Ambroise de Plaisance subit la juste punition de son crime. Le soudan ordonna qu’il fût attaché tout nu à un pal, dans un lieu élevé de la ville, après qu’on aurait frotté son corps de miel, depuis les pieds jusqu’à la tête, avec défense de l’en détacher qu’il ne fût entièrement pourri ou dévoré par les insectes. Il voulut que tout son bien, qui valait près de vingt mille ducats, fût confisqué au profit de la dame dont il avait causé le malheur. Il fit ensuite préparer un beau festin, où il invita Bernard comme mari de madame Genèvre, et madame Genèvre comme une des femmes les plus estimables qu’il eût jamais connues. Il la combla d’éloges ; et ce qu’il lui donna en bijoux, vaisselle et autres présents fut estimé plus de dix mille doubles ducats. Il leur permit ensuite de retourner à Gênes. Il fit équiper, dans cette intention, un très-beau vaisseau, qui les y mena dans très-peu de temps. Ils y arrivèrent chargés de richesses, et furent reçus de leurs compatriotes avec des transports de joie. Madame Genèvre surtout, qu’on avait cru morte, fut généralement fêtée de toute la ville, et regardée comme une femme d’une vertu exemplaire.

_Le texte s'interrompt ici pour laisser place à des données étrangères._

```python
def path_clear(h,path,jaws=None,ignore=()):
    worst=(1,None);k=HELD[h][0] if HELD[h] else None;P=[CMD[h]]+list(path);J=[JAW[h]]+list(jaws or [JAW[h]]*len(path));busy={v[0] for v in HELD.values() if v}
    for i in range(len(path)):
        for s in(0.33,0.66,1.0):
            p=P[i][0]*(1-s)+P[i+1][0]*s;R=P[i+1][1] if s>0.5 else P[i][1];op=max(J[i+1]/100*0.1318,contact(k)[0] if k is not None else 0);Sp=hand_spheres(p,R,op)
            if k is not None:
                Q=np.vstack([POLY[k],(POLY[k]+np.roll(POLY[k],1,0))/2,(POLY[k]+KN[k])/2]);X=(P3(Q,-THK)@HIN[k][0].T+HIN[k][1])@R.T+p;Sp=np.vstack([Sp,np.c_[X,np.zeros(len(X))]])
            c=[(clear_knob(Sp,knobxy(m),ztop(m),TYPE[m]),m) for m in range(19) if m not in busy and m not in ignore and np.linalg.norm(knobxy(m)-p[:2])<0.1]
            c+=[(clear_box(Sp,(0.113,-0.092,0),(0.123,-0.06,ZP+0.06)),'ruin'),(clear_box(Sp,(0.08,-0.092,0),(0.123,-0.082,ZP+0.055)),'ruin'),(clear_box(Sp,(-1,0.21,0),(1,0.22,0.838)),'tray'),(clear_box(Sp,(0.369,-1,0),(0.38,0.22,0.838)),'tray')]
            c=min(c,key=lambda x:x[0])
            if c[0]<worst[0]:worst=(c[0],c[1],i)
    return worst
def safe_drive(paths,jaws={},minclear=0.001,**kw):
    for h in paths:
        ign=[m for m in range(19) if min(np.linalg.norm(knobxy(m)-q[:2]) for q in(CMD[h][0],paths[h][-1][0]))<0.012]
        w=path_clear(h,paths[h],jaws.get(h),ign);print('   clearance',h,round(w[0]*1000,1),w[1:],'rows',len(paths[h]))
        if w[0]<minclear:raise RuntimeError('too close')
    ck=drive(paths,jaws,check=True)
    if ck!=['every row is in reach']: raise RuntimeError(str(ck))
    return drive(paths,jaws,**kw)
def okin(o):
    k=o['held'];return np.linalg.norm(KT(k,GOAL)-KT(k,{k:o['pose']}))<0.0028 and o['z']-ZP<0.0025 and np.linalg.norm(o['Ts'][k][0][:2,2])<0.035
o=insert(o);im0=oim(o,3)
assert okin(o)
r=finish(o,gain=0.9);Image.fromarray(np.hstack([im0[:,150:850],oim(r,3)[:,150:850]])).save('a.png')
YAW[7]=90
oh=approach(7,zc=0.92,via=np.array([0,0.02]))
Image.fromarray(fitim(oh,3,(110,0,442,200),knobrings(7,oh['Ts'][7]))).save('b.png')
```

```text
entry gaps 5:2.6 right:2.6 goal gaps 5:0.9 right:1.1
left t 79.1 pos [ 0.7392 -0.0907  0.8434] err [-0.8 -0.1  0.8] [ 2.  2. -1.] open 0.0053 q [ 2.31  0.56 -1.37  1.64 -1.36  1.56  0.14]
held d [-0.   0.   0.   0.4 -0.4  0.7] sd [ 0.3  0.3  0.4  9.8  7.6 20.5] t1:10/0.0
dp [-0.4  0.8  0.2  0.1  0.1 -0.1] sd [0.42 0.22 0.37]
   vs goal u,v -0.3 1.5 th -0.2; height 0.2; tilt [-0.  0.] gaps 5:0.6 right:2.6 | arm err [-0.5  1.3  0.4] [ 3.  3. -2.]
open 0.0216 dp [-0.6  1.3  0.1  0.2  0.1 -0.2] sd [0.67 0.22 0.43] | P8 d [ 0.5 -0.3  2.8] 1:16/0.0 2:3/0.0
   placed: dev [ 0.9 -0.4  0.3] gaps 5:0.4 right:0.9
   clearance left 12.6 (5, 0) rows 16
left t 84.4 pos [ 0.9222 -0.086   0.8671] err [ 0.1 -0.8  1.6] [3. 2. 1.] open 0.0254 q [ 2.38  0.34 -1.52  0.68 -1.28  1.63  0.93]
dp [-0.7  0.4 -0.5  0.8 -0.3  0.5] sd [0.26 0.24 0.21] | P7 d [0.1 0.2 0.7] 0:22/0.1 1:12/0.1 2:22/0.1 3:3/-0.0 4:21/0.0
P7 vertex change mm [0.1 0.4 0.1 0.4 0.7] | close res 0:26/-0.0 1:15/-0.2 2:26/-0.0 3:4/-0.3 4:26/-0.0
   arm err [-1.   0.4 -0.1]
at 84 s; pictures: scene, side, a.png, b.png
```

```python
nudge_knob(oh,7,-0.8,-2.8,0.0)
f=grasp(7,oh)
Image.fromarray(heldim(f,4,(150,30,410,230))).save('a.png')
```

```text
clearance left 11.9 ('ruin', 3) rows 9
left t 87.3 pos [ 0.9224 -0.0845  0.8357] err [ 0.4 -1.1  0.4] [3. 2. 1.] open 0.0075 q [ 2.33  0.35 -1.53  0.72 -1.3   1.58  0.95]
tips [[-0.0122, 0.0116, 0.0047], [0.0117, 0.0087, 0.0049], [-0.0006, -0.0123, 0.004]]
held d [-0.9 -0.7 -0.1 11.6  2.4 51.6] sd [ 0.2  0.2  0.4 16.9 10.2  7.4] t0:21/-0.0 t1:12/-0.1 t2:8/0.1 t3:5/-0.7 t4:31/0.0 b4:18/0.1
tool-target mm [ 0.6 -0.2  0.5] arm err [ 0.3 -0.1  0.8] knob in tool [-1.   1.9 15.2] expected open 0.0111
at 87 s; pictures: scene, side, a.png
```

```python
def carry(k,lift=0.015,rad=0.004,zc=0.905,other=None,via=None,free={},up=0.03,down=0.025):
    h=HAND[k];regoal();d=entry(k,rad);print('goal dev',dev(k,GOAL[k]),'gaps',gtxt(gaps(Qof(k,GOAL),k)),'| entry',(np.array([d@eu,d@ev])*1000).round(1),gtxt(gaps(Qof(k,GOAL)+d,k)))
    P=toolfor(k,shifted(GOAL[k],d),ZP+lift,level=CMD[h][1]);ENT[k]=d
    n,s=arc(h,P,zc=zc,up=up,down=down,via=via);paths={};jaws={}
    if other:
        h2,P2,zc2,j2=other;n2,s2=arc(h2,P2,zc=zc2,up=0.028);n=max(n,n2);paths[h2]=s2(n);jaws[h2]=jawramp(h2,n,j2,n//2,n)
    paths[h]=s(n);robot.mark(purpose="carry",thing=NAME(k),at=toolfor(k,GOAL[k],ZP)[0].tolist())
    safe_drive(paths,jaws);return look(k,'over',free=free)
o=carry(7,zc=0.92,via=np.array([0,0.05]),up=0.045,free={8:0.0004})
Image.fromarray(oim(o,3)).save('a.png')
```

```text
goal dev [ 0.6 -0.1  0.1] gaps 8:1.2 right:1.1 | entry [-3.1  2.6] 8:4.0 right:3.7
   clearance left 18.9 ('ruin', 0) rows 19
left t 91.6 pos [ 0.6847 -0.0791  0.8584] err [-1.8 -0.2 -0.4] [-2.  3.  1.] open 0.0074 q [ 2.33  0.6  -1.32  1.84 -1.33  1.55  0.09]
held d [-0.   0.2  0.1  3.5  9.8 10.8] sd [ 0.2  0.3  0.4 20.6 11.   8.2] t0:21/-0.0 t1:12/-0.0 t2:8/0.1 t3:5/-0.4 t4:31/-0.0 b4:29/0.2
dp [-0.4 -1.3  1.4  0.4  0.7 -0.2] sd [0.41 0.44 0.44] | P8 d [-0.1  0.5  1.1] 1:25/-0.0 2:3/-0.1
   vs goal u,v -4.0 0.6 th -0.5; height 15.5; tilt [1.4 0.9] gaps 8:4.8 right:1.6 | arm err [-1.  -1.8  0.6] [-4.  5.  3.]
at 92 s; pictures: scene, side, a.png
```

Au reste, le même jour qu’Ambroise fut supplicié, son corps fut dévoré jusqu’aux os par les guêpes et les taons, dont ce pays abonde. Son squelette, qui demeura longtemps attaché au pal, instruisit les passants de son crime et de sa méchanceté. Son aventure nous prouve que les fourbes et les méchants sont tôt ou tard confondus et punis en présence de la victime de leur imposture.